About Bill Cross (bill_c)
FROM: NEW JERSEY, UNITED STATES

Self-proclaimed rivet counter who gleefully builds tanks, planes and has three subs in the stash.

Copyright 2018 text by Bill Cross [ BILL_C ]. Images also by copyright holder unless otherwise noted. Opinions expressed are those of the author(s) and not necessarily those of AeroScale. All rights reserved.



Comments

Thanks, Rowan, for getting this published.
APR 10, 2014 - 01:50 AM
Bill, What a great build review. Concise, accurate, and very well written. Also your build pictures really add immensely to the review. The 2nd picture of the Double Wasp engine really shows off the extra detail, especially the wiring harness.
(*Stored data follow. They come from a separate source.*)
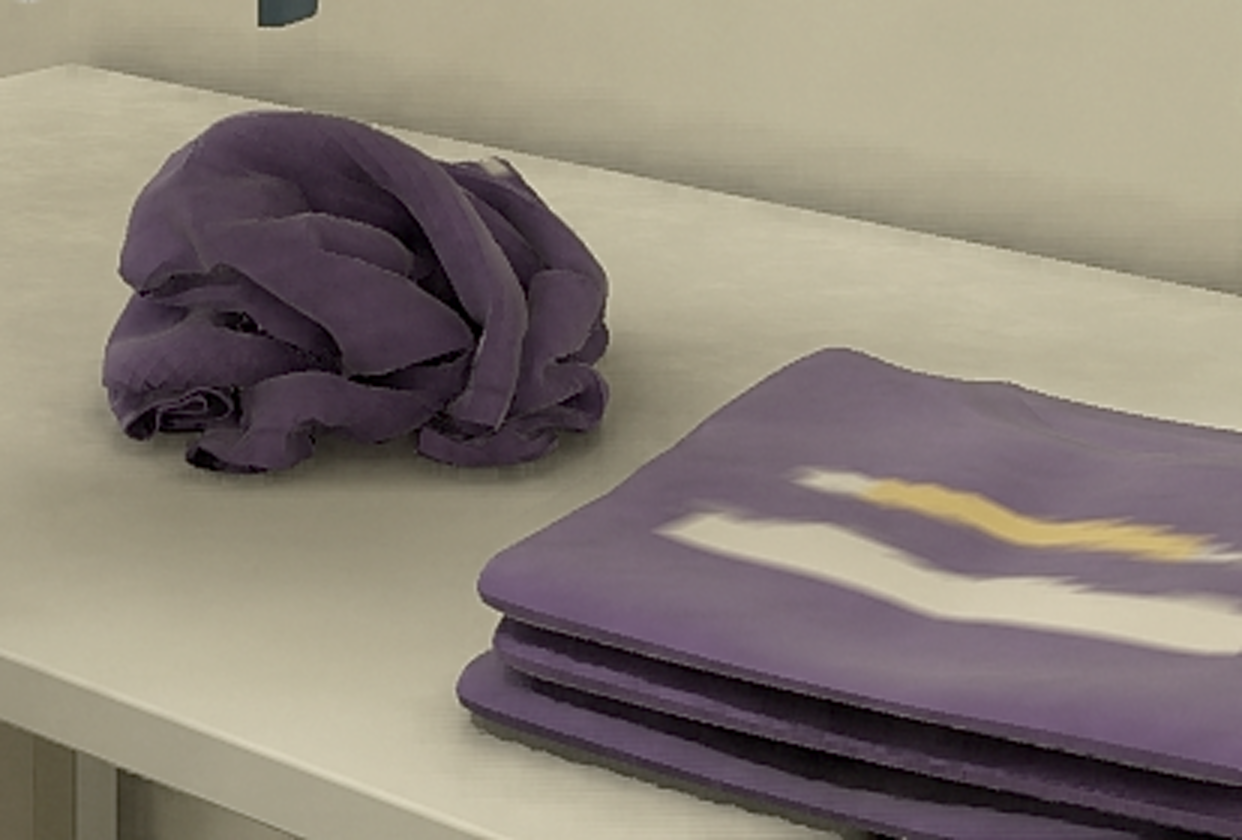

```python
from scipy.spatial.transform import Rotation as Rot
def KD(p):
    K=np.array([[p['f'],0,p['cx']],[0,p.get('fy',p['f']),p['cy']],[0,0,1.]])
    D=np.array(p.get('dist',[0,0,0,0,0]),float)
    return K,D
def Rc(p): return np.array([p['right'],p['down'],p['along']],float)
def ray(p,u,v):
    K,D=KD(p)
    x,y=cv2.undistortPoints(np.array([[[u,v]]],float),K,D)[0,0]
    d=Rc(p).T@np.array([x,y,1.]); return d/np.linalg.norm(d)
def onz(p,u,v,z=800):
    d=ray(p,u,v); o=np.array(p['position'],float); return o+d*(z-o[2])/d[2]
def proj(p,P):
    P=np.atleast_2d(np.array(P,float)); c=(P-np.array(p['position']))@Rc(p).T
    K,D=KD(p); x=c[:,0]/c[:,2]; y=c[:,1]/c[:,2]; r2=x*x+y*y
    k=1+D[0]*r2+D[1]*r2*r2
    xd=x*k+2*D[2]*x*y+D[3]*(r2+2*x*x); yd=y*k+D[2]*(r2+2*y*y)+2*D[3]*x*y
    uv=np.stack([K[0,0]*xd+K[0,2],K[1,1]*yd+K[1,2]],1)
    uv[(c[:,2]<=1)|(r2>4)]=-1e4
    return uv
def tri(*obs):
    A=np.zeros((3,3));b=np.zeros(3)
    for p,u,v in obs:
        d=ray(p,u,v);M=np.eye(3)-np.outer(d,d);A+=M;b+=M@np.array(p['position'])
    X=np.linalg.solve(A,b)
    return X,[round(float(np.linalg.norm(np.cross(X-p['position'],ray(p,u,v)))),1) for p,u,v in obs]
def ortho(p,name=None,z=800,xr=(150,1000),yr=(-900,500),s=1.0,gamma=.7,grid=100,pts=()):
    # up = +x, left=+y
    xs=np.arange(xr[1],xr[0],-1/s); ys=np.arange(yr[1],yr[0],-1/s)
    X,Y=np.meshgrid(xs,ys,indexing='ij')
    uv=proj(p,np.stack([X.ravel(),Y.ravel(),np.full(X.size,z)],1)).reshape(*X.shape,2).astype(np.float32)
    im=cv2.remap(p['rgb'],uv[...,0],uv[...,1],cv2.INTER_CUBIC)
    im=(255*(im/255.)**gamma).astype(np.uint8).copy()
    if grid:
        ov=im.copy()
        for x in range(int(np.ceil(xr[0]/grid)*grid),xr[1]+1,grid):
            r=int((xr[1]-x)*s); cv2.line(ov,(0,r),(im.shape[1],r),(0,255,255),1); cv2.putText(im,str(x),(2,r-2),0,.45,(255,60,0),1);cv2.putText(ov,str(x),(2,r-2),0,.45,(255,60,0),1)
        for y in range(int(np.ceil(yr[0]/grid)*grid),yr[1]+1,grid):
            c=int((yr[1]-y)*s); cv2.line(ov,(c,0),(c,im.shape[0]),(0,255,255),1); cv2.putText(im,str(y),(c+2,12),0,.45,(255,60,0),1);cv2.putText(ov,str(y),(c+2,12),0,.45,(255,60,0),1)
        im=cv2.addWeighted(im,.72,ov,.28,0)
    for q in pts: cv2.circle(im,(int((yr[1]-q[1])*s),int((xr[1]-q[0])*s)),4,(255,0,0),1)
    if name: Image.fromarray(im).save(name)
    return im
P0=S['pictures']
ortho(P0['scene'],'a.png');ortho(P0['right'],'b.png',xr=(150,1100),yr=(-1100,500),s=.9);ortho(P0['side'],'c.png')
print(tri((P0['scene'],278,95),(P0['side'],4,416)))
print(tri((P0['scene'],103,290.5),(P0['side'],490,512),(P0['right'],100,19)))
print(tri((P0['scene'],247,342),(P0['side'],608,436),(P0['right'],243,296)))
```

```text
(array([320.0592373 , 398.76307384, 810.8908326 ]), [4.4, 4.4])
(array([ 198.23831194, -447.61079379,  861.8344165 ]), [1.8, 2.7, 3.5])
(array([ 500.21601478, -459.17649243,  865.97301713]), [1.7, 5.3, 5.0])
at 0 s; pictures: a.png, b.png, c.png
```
Just a great job of weathering. My only question is the Brownish color of the wheel wells. Is that supposed to be dried dirt, as there is a hint of Green Zinc Chromate in the corners of the wells? Joel
APR 10, 2014 - 02:23 AM
Great review, Bill. Thanks for highlighting the different issues, good and bad. You have brought the plastic to life. I would love a kit like this, but I don't know if I have the skill yet to match the price. Joel, I think that is the salmon primer you are seeing in the wheel wells.
APR 10, 2014 - 03:22 AM
Thanks, Joel and Russ! Joel, Russ answered your question: the photos don't do the salmon justice (there is quite a bit of controversy about the exact color of the primer). We went round & round over on Large Scale Planes about it, and the Corsair experts convinced me that the wheel wells of the early birdcage birds were salmon. Russ, you're a fine modeler and this kit pretty much puts itself together. For example, the instrument panel is made up of a decal, clear instruments and black dashboard, so you would have to really work hard to screw it up. The only area where it requires some work IMO is the engine wiring harness, though I imagine that Eduard has an upgrade that would handle that.
APR 10, 2014 - 04:03 AM
Awesome build and review Bill! I was particularly impressed with your weathering and accuracy of colors specifically the salmon primer in the undercarriage wells. I bought this kit a bit ago and can't wait to build it. Great work! Take care Bill. Jim
APR 10, 2014 - 12:27 PM
Thanks, Jim, I think you'll be very pleased with the build. The kit is masterfully designed and it goes together so well.
APR 11, 2014 - 03:39 AM
Bill, Colors of USN WW11 aircraft changed at such a fast rate, that there were multi combinations. I just checked my references that I do trust, and for what it's worth have many F4U-1s with that Salmon color for wheel wells,(which I totally forgot about, and got wrong on my Tamiya 1/48 Birdcage Corsair) with a upper black cockpit interior. One of the more recognizable F4U-1s belongs to Major Boyington of VMF 214. Joel
APR 11, 2014 - 04:42 AM
Joel, you are correct about the various color combos. If I were to build a second version of this kit, I would likely go with salmon wells again and the black interior. If there weren't so many good kits in my stash....
APR 11, 2014 - 06:36 AM
We broke our quick reply box. Working on it. Until fixed go to topic to reply.
Thanks.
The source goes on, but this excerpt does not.